One of my friends consulted a GP the other day about a puzzling ailment and was told to make an appointment to see a specialist in the nearest public hospital. So she went to the Prince of Wales Hospital, where the specialist clinic brandishes the name of Mr Li Ka-shing. I think Mr Li should ask for his money back, because this is not doing much for his reputation. The first thing you see when you get into the appointment-making area is a sign, which so stunned my friend that she took a picture of it. This tells you how long you should expect to wait before the day of your appointment comes up, depending on the type of specialist you need to see. Thus your appointment for a “general medicine” specialist will be in February. Look closer: that is February 2016. If your problem is cardiac, then April of the same year. If you need Geriatric care they make a special effort to fit you in before you join the Monty Python parrot. Your appointment will be in November … next year. Something illegible which might be Renal beats that by a month. No doubt some of these ailments proceed slowly, but I felt a twinge of sympathy for respiratory customers, who are apparently expected to hold their breath until March 2016.
Now I accept that everyone concerned is working hard and doing his or her best. I am sure also that waiting periods at other public hospitals are as bad if not worse. But asking people to wait for 18 months to see a specialist is not providing a public health service; it is just drumming up business for the private sector. Consider the scenario: you see your doctor. He confesses some puzzlement. Don’t like the look of that; think you should see a specialist. You go to your specialist clinic and discover that you have to wait somewhere between 15 months and two years to have your first encounter with a specialist. This is not a wait for a bed, or for an operation, it’s just the wait for a chat with someone who will tell you whether what you’ve got is serious or not and what needs doing about it, if anything. Clearly at this point in the proceedings, unless you are down to your last cent, you are going to go private.

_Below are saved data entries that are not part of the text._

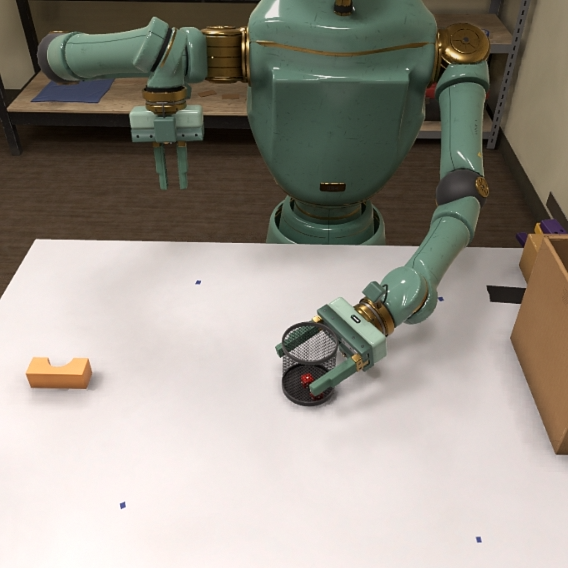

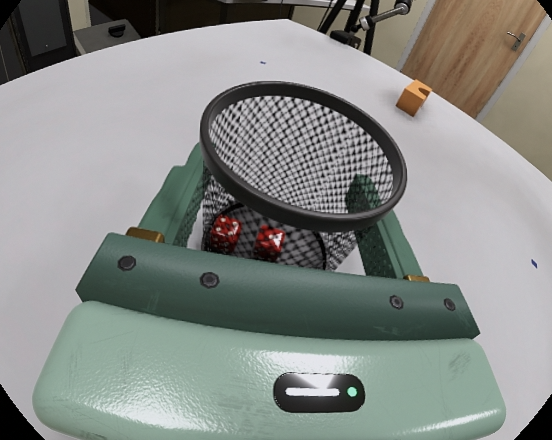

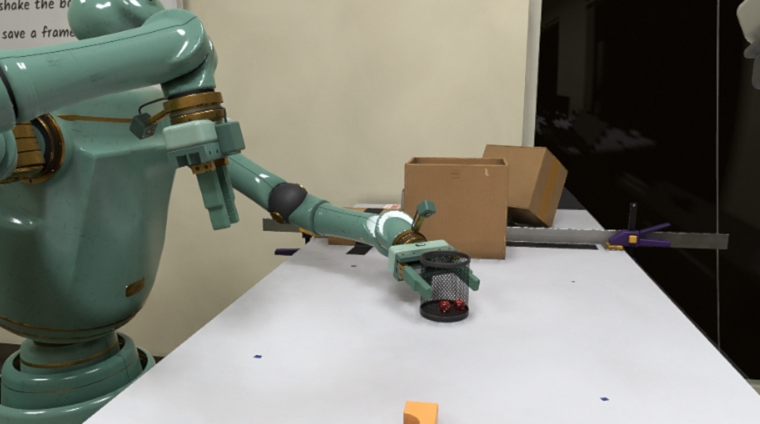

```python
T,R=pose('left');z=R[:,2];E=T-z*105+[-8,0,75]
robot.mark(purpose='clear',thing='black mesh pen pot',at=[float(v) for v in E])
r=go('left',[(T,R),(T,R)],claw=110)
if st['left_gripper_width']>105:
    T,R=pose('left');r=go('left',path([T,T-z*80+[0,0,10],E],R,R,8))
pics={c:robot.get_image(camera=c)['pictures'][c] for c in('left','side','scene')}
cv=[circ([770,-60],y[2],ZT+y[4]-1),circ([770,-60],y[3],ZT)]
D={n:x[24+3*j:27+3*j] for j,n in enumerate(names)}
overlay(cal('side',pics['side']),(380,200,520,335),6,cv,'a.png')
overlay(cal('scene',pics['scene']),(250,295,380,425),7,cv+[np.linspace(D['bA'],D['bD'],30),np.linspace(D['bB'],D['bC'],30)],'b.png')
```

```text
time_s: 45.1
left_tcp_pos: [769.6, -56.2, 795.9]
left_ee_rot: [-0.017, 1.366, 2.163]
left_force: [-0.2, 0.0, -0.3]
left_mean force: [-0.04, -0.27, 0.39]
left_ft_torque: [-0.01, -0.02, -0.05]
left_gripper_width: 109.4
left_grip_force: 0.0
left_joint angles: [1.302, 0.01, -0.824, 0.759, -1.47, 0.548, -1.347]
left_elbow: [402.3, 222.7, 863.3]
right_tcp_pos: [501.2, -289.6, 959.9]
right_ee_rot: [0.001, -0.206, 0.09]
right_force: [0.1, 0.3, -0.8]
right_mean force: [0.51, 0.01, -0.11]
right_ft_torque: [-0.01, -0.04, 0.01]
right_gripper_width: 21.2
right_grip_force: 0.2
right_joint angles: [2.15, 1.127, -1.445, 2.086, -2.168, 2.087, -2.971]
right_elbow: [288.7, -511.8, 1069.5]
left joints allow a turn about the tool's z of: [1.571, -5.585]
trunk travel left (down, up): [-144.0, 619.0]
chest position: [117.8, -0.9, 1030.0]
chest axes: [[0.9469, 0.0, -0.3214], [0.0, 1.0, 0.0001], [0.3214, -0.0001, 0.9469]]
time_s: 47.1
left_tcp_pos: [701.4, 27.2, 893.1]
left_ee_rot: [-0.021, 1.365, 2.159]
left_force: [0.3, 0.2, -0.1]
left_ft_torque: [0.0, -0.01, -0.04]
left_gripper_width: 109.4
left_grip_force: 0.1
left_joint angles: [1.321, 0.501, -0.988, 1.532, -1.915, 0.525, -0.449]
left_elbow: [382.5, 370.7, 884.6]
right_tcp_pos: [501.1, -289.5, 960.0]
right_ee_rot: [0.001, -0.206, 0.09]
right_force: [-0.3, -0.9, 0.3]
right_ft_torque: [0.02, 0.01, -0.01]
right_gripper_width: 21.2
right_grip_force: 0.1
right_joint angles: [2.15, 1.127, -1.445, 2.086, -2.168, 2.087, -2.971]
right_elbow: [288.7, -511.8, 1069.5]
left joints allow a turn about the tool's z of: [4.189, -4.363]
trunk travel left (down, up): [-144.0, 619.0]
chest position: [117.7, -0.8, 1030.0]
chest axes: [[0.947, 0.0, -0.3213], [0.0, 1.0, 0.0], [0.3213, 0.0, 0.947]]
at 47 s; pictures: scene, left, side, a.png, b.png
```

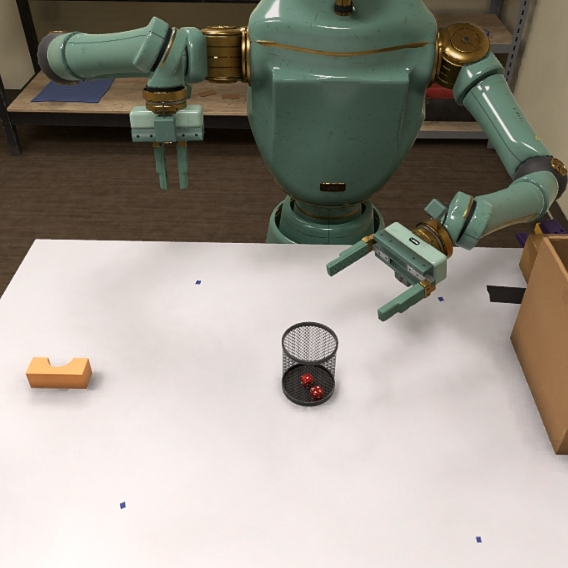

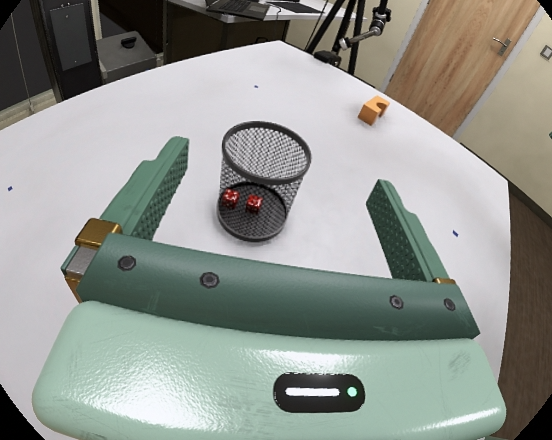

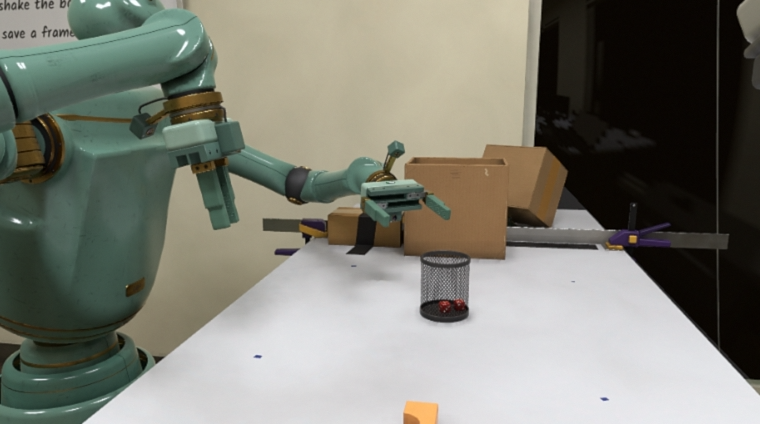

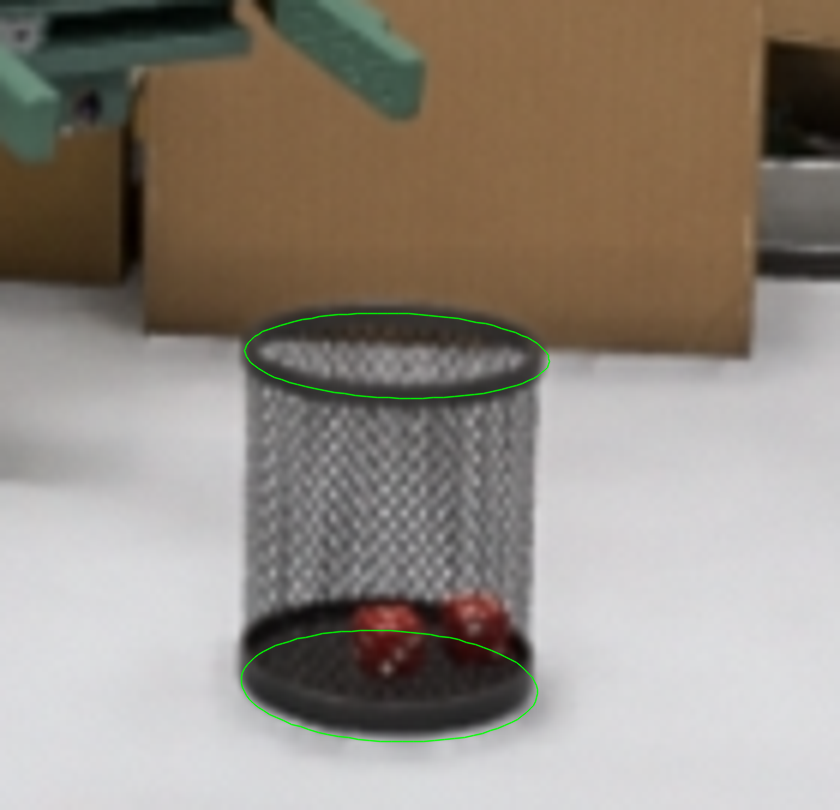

Interestingly, there are lots of private specialists. In fact in recent years it seems that in those buildings where lots of doctors flash their names on the lift board, everyone is a specialist. A cynic might, indeed, suppose that it is rather easy for a private doctor to become a specialist, which makes an interesting contrast with the extraordinary obstacles facing doctors who qualified in perfectly respectable medical schools overseas and wish to practise in Hong Kong.
It may be, of course, that doctors have a different sense of time to the rest of us. This is certainly the kindest explanation for the report last week that the Medical Council, which regulates the profession with a gentle hand, had decided to suspend a doctor for an error she made more than nine years ago. This is not quite in the same class as the old 19th century Court of Chancery. It is generally considered that Charles Dickens was exaggerating in the account of its proceedings which he gives in Bleak House. But there is in existence a perfectly genuine recorded judgment by the then Lord Chancellor which starts with the ominous phrase “Having considered this Will for 15 years…” Indeed the Medical Council’s effort is not even a record for Hong Kong. The legendary Yaqub Khan’s case against the Hong Kong Government for unfair dismissal lasted 11 years, no doubt helped by the government’s desire to see him reach retirement age before they lost, as they did. Still, nine years is a long time. It suggests that it might not be very rewarding to complain if your doctor cuts the wrong leg off, because medical careers only last 40 years to so. By the time the Medical Council gets round to your problem there is a one in four chance the offending doc will have packed in the game anyway.
A spokesperson for the council did not help matters by parading an unusually limp set of excuses – difficulty in getting people together, finding rooms for meetings, etc. This suggests that the council does not approach some of the matters in its remit – like disciplinary proceedings – with a great sense of urgency. Part of the problem is that the council is too big. It has 25 members. No useful meeting has every been held between 25 people. The corresponding UK body has 12 people on it. Half of them are not doctors. a feature which Hong Kong has not copied.
Another problem is that the Council, and indeed the Hong Kong Medical Association, are dominated by private practitioners. This gives rise to a suspicion, which is hard to dispel, that the local profession is mainly interested in a most painful medical procedure: the amputation of the patient’s wallet. No doubt the profession would like us all to hold it in high esteem, while continuing to ensure that hospital carparks display an admirable crop of recent-model Mercedes equipment. These two objectives may not be entirely compatible.